Japan's Leaders Bicker and Stall Over Choice Of Premier

JUST after Japanese Prime Minister Morihiro Hosokawa announced two weeks ago that he would step down, the members of his ruling coalition said they would decide on a replacement within a week. Make that two. Possibly three.

The coalition brings together - ``unites'' is the wrong word - politicians with diverse visions of Japan, and in the past few days they have undertaken an arduous task: reaching broad agreements on some contentious issues.

Consequently the formal selection of Foreign Minister Tsutomu Hata as a replacement for Mr. Hosokawa was delayed all week and may be put off until after the weekend.

As has become common of late, some frustrated Socialists threatened yesterday to leave the coalition, which can little afford defections.

People here have witnessed the same scenes over and over again: politicians gathering for meetings and politicians explaining why they can't agree. The coalition sometimes seems like a bickering family out for a Sunday drive in a car that stalls at every stoplight.

At the same time, the Japanese media, apparently certain of the outcome of the current negotiations, has put out a stream of mythmaking profiles and specials about Mr. Hata. Gastronomically astute reporters have ventured out to eat soba, buckwheat noodles, at a restaurant patronized by the noodle-loving Hata.

The object of all this attention has not yet declared his candidacy for the top job, but maintains an air of dignified, sometimes bemused, confidence in public.

When Hosokawa said he was stepping down amid a percolating scandal over his political finances, he unleashed a wave of speculation that Japanese politicians would realign themselves along policy lines: Conservatives on one side, liberals on the other. The current political scene features the internally divided coalition and a major opposition party that likewise embraces politicians of opposing opinions.

Some observers said the post-Hosokawa power shuffle heralded a major recasting of parties and the emergence of ideologically coherent groupings. But that day was postponed when the coalition decided to stick it out, a step that some here see as a cynical clinging to power.

Rei Shiratori, a political scientist at Tokai University, says the effort to maintain the coalition shows its members' overriding sense of pragmatism, ``because they have nothing in the way of political principles'' in common.

That is why Ichiro Ozawa, the powerful secretary-general of Hata's Japan Renewal Party, has insisted that the coalition agree on a policy platform before Hata is officially designated the coalition's candidate. Mr. Ozawa seems to share the belief of many analysts here that the coalition's divisions are so deep that a Hata government will quickly crumble unless coalition members agree now not to disagree later.

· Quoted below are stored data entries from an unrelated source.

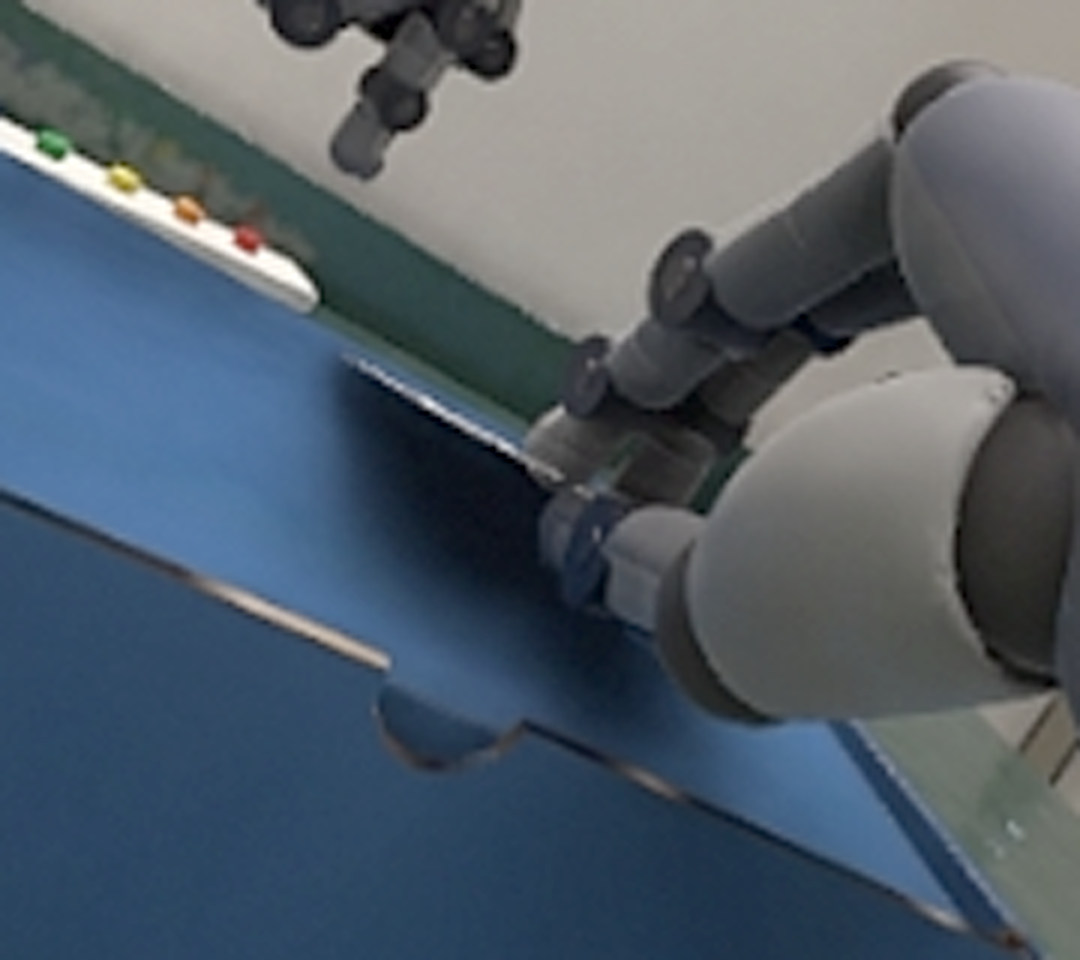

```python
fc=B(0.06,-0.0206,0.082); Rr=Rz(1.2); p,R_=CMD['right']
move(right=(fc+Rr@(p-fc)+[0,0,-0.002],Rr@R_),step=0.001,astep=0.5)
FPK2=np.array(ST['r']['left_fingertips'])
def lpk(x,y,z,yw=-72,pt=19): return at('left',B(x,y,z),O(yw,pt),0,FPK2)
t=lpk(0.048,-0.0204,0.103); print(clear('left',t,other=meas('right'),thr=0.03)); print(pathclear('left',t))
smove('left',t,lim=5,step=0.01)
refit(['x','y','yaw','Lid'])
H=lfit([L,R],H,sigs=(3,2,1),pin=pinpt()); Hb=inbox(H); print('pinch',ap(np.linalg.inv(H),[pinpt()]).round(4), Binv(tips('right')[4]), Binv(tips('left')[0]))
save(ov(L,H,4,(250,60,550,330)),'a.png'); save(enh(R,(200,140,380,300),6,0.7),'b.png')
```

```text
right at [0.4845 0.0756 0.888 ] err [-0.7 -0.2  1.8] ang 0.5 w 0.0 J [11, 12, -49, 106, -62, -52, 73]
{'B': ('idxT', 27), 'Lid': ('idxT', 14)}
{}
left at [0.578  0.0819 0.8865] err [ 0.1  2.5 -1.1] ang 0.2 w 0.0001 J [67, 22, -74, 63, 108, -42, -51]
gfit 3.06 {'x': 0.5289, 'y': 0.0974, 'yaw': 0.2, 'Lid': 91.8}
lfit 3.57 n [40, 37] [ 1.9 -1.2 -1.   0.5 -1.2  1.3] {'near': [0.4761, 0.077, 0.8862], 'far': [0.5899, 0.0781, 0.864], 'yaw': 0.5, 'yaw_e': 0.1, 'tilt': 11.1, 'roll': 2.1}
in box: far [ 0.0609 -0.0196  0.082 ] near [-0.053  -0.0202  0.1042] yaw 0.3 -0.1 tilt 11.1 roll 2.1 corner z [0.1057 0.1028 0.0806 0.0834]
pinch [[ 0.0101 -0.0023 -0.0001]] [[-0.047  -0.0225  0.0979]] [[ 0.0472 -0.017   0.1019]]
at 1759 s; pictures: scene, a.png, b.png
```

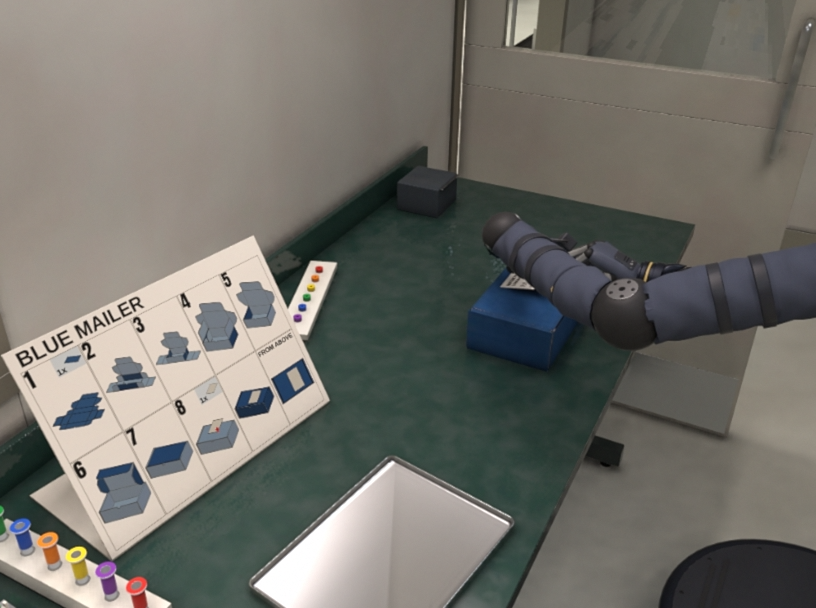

The major stumbling block is tax reform. The conservatives in the coalition - led by Hata's and Ozawa's Japan Renewal Party - favor funding an income tax cut, already in force, by boosting the national sales tax from 3 to 7 percent.

But the Socialists, the largest bloc in the coalition, oppose the sales tax hike. ``I agree with income tax reduction,'' says Hideko Itoh, a member of the Social Democratic Party. ``But the question is how to fund it.''

Ms. Itoh argues that the income tax cut, a Reaganesque attempt to boost spending and investment by the rich, principally favors the wealthiest fifth of the population, while the remaining ``80 percent of the population may suffer as a result of the increase in the [sales] tax.'' She says the sales tax hike would stifle, not encourage, domestic spending, which was the central goal of the income tax cut.

The coalition is also troubled by North Korea's alleged nuclear weapons. Ozawa and like-minded conservatives favor wholehearted cooperation with the United States, South Korea, and the United Nations in pushing the North to open fully its nuclear sites to international inspection.

That stance is uncomfortable for the Socialists, who have long maintained relatively friendly ties with the North Korean regime.

The Japanese media, meanwhile, has been busy preparing readers and viewers for Hata's emergence as prime minister. He has been portrayed as a reform-minded, experienced politician who is also a regular guy, as evidenced by 10 years of work for a bus company.

The public seems at least content with Hata. A report on a poll conducted by the Yomiuri newspaper said Wednesday that 61 percent of 2,100 people interviewed would support Hata.

The same poll said 60 percent also thought Hosokawa's resignation was ``irresponsible.'' Hosokawa came into office last August vowing to change the political and economic system, and many say he abandoned the post without fulfilling his mandate.